Updated: Feb 21, 2021

This is Part 2 of some thoughts about being user-centered. Part 1 was a Cautionary Tale that I wrote earlier.


We don't always apply our own rules


We all say that we are user-centered. We all talk about personas. A lot of us even use the names of the persona as we describe our designs. But when we form opinions about designs and design solutions, we still rely on that nebulous sense in the back of our heads that says, "Oh, yeah, that looks great!"


We like to say that this is the collective wisdom of our "experience," where we have internalized the many good or best practices of UX, that allows us to make these very quick judgments of quality. Ok ... maybe ...


But if that's true ... where is the user? Meaning, is that quick judgment also taking into account the perspective of the particular user in this interaction? When we say a design "looks good" using an aesthetic judgment that assumes the user is on a general retail ecommerce shopping cart flow ... do we use the same or different aesthetic judgments when we assess a design for a user who is a highly technical user working on an intranet system used for resource planning?


User needs are more diverse than our aesthetic judgments


In my own experience, my observation is that designs that people say "look good" are not that diverse. Most of us tend to favor designs that are clean, uncluttered, simple, etc. And these principles, as a whole, are not bad ones.


But what if that's not what the user, in this particular case, needs?


I made up these numbers, but it's representative of a study I worked on a long long long time ago. We conducted multiple trials on 3 designs and measured time to completion as well as errors.


It's my observation that the huge majority of UX design practices as well as User Research methods are biased to prototype 2. You see that most users figured out the design of prototype 2 pretty easily. The learning curve is flat. There's very little difference in performance through multiple trials.


I'd like, however, to draw your attention to prototype 1. It's obviously very complicated. It took users by far the most time to complete in early trials and they committed by far the most errors. But look at the 10th trial.


New Users vs. Expert Users


It is my observation that that huge majority of our aesthetic judgments are highly biased toward designs that are likely to perform like prototype 2. They are intuitively obvious, and a first-time user can complete the task just about as easily as an expert user.


These kinds of designs are probably appropriate for public-facing experiences and probably for the majority of retail experiences. You don't want to have to train your user how to use your app or website. That would be crazy.


But what if our product is designed for expert users? What if the typical user is someone who uses this application for hours every single day? In that case, the data for Trial 1 is practically irrelevant. Trial 10 is what we should care about. And if you look at Trial 10, the prototype that initially took almost 3 times as long to figure out at the beginning took almost half as much time by the end.


Gaps in Methods, Experiences, and Best Practices


It is my observation that the majority of UX practices, Design Systems, User Research methods, etc. have gaps in assessing the best interaction design for expert users.


For example, I have yet to talk to a User Researcher who can recall conducting 10 or more trials on a prototype with the same user -- not 10 sessions with 10 different participants.

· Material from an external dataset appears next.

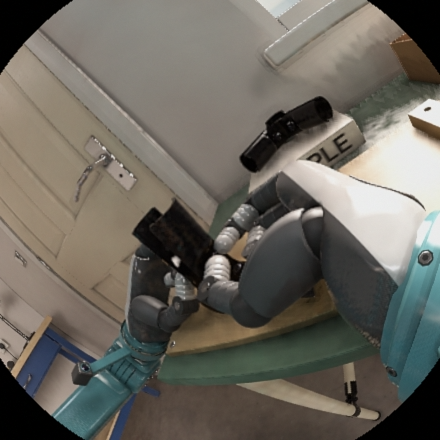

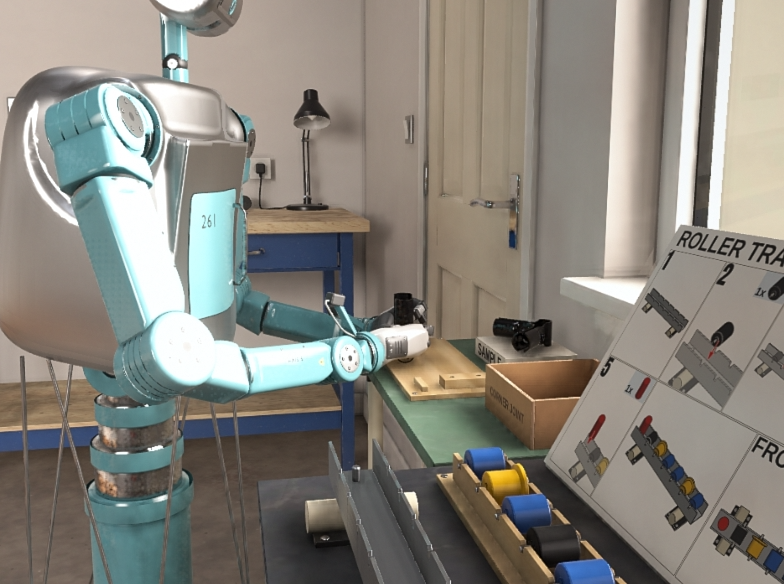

I'm talking about asking that same participant to do that same boring task 10 or more times in a row. Does anyone do this regularly? If not, then how do we assess the learning curve of a design and accurately evaluate the usability of a design for expert users?

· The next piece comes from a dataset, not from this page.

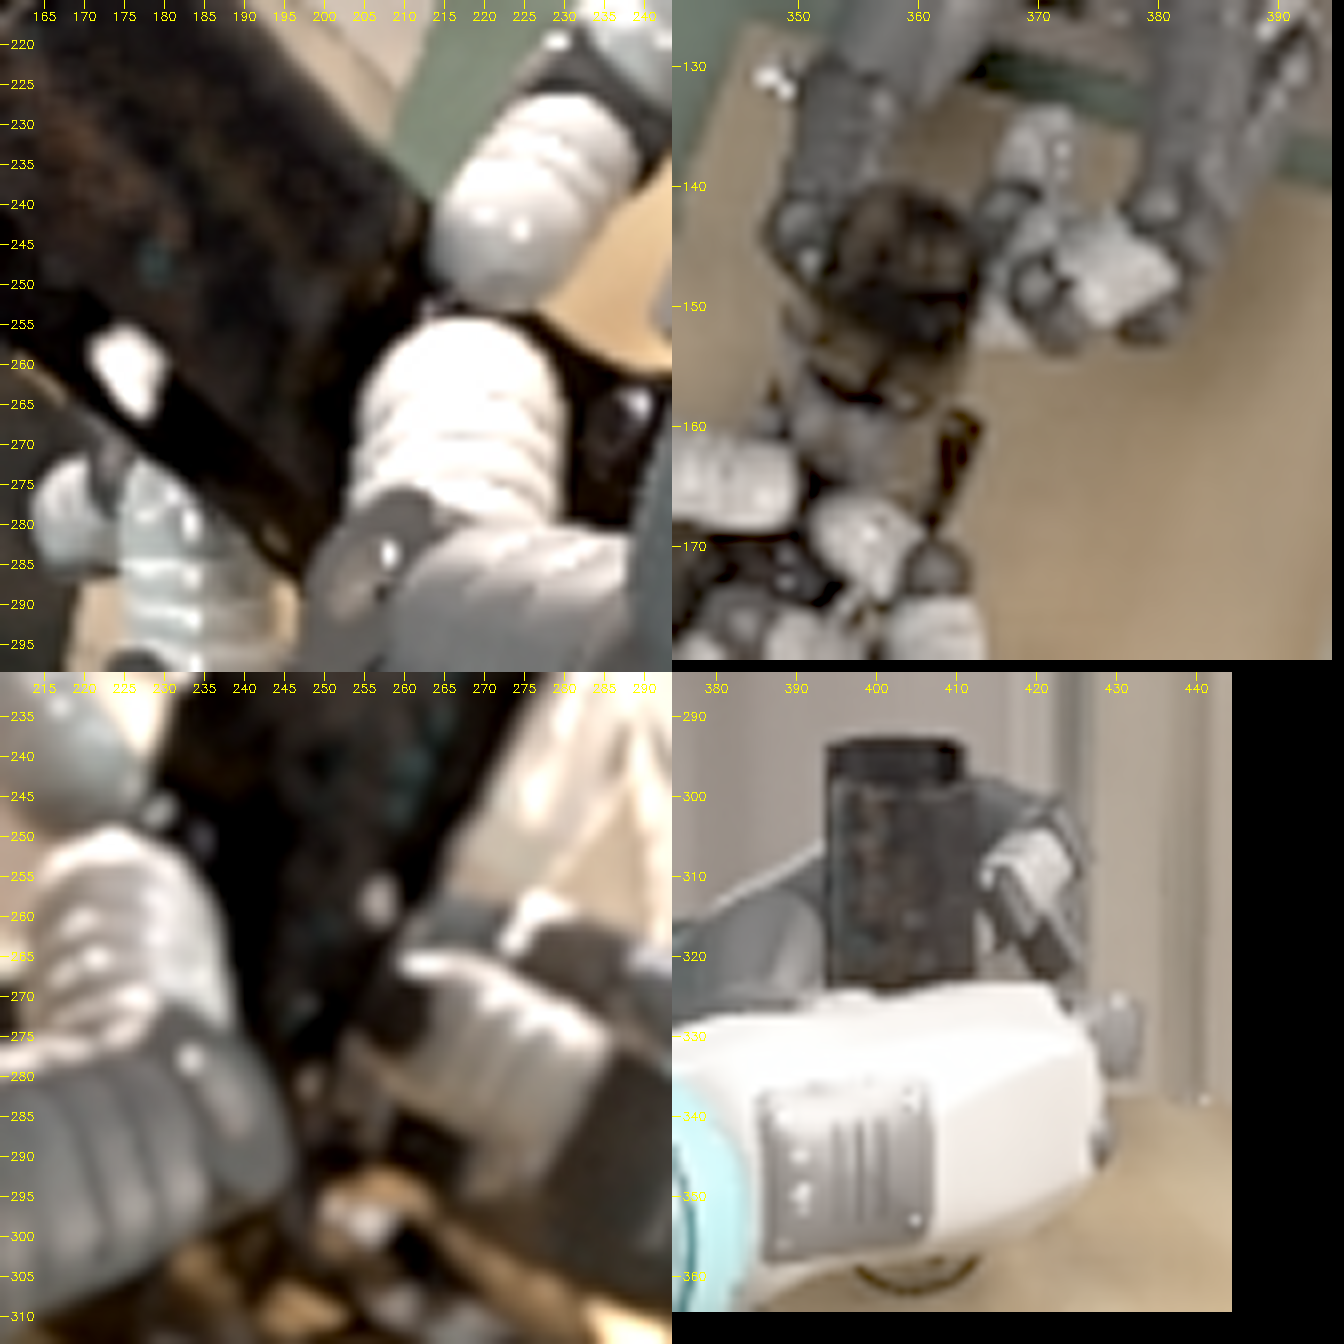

What's worse, is that just about all of our intuitive judgments about what a "good" design is are biased toward prototype 2. Most of us and our experiences would probably judge prototype 1 as terrible, complicated, cluttered, confusing, etc. That's why it would take a new user so much time and cause that user to make so many errors.


But, sometimes, the aspects of a design that make it complicated for a new user are what make it efficient for an expert user. It probably has no instructional text, because that's a complete waste of space for experts; it probably has abbreviated labels, which are easier for an expert user to scan quickly; it probably has multiple selectors, multiple states, etc. It probably allows an expert user to see a large amount of data in a single view and to conduct multiple transactions in a single batch.

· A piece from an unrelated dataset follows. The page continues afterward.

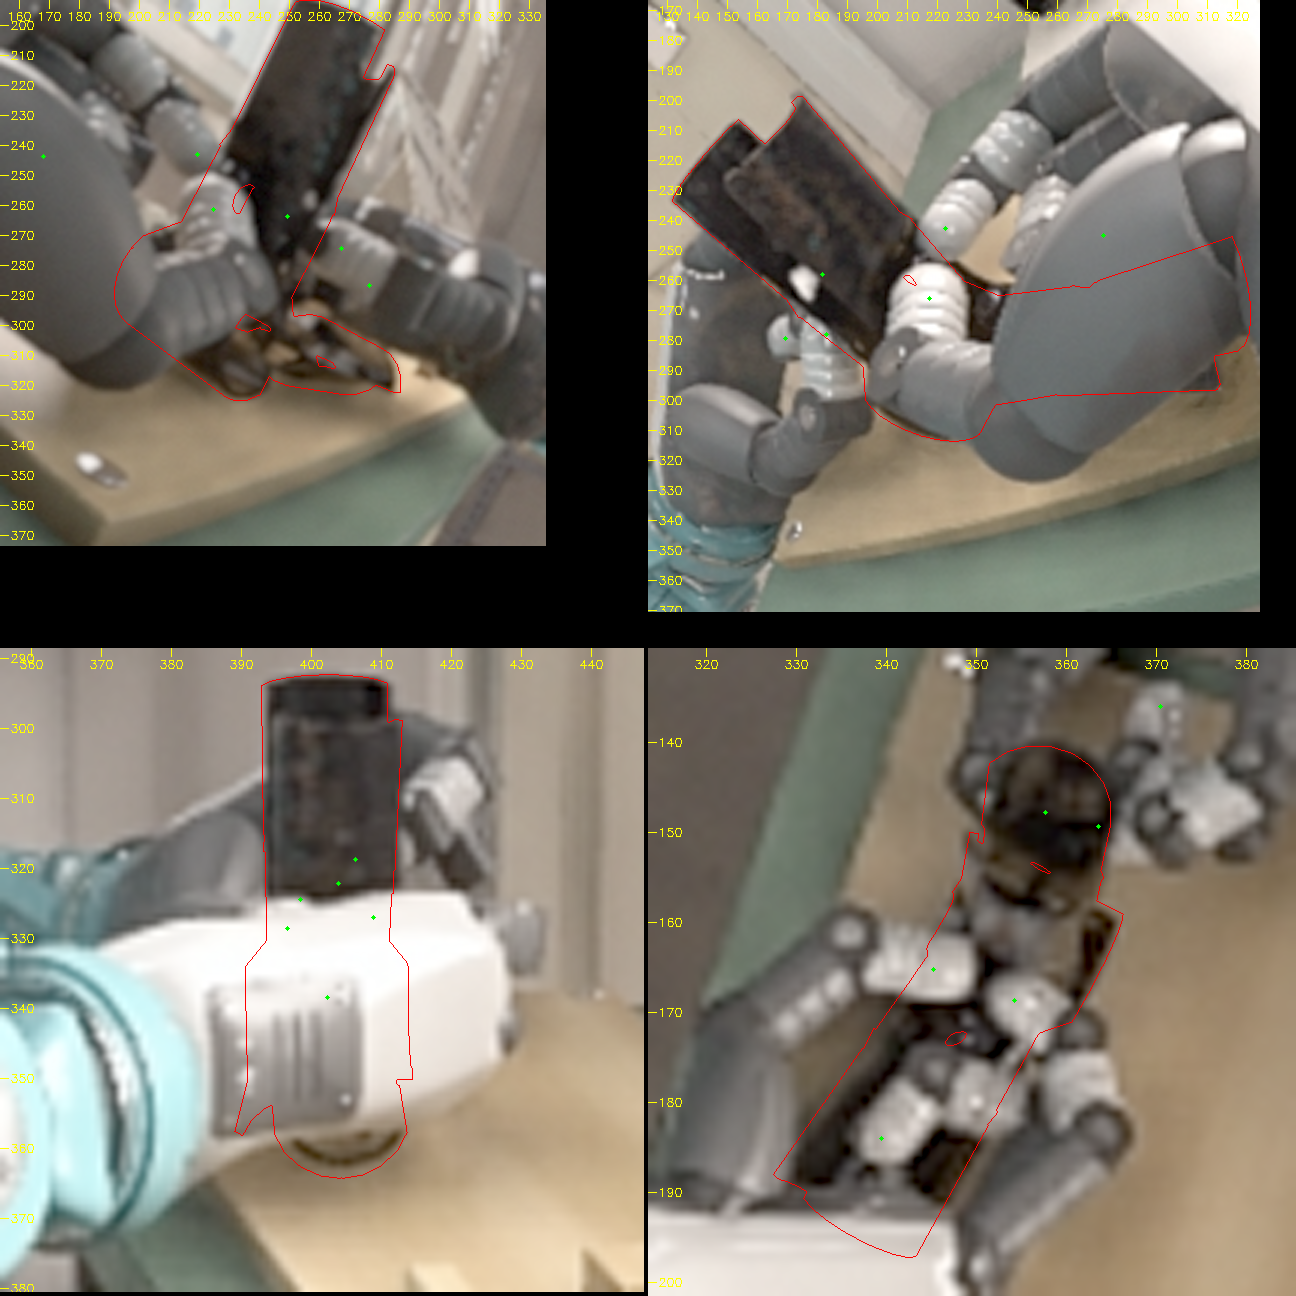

I'm not saying that all intranet application should be complicated ... In a lot of cases we want intranet applications to be simple too. There are plenty of enterprise applications I use 1 time a year, so I'm a new user pretty much every time. But there are others that I use every day. And some of those things that we do to make it easy to use the first time around, make it annoying the 100th time around.


Conclusion


I used a fairly extreme example of a system that users would use every day -- where they are likely to build up a lot of expertise to make the case clearer.


My point is not that we need to focus on the "expert user" persona more. Neither is my point that I have identified this or that characteristic of "expert users." Rather, my point is that we have internal biases that affect our aesthetic judgments that sometimes prevent us from seeing the actual user needs.


I believe that there are many cases where we substitute our own likes and dislikes based on our own perspective that, in some cases, can result in non-optimal experience for the actual users of the system -- because we are not those users. And, in many cases, this tendency is more prevalent in more experienced designers -- because of their confidence in their own experience.


We need to actively refrain from relying on our snap judgments about what looks good. Coleridge coined the term "suspension of disbelief" in describing what good readers of fiction must do. As designers, we must suspend our own aesthetic judgments in order to arrive at the right solution for users. There are cases when our own experiences get in our way and prevent us from discovering the most effective design FOR THE ACTUAL USER -- WHO IS NOT US.